Neruda and Delia hide at a friend’s house, where they are assured to never be found. This confinement takes a toll on both of them. While Neruda battles intellectual imprisonment, his wife is nagging him for want of her old life. The first part of the film is gifted with brilliant editing, as the narrative moves between characters and realities, and is also trying to set up the duel that will ensue between Neruda and Peluchonneau. In addition to the brilliant writing by Guillermo Calderón, Hervé Schneid gives the film razor sharp editing. 

Neruda.

Neruda.

From here on, the film becomes incessantly driven by the poetic voice-over of Peluchonneau.

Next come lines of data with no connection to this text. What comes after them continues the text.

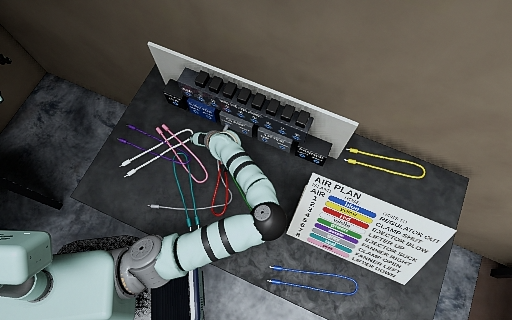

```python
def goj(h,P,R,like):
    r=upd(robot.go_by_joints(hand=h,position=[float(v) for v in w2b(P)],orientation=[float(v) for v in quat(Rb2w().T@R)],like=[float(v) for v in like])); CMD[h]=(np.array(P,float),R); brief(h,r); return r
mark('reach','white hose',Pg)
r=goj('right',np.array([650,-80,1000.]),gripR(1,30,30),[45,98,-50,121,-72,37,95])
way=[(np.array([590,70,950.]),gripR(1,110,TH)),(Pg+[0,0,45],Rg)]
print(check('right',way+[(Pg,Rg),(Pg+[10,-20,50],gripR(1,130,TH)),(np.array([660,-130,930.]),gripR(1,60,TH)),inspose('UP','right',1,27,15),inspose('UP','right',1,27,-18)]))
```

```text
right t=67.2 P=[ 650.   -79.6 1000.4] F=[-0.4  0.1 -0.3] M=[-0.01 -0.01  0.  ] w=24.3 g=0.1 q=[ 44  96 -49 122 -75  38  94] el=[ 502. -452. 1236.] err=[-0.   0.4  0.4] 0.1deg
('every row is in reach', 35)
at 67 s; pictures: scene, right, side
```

He meets Delia, who is now estranged from her husband. She puts all of Peluchonneau’s life into the fictional world of Neruda and tells him that he is a character that the great poet created. She further slights him by relegating him to a character with a secondary role, someone that has no place in Neruda’s thought process. In his attempts to claim his role and place in the search for Neruda, his self-proclamation of being the protagonist of the poet’s writing, Peluchonneau chases the poet to the farthest ends of his flight.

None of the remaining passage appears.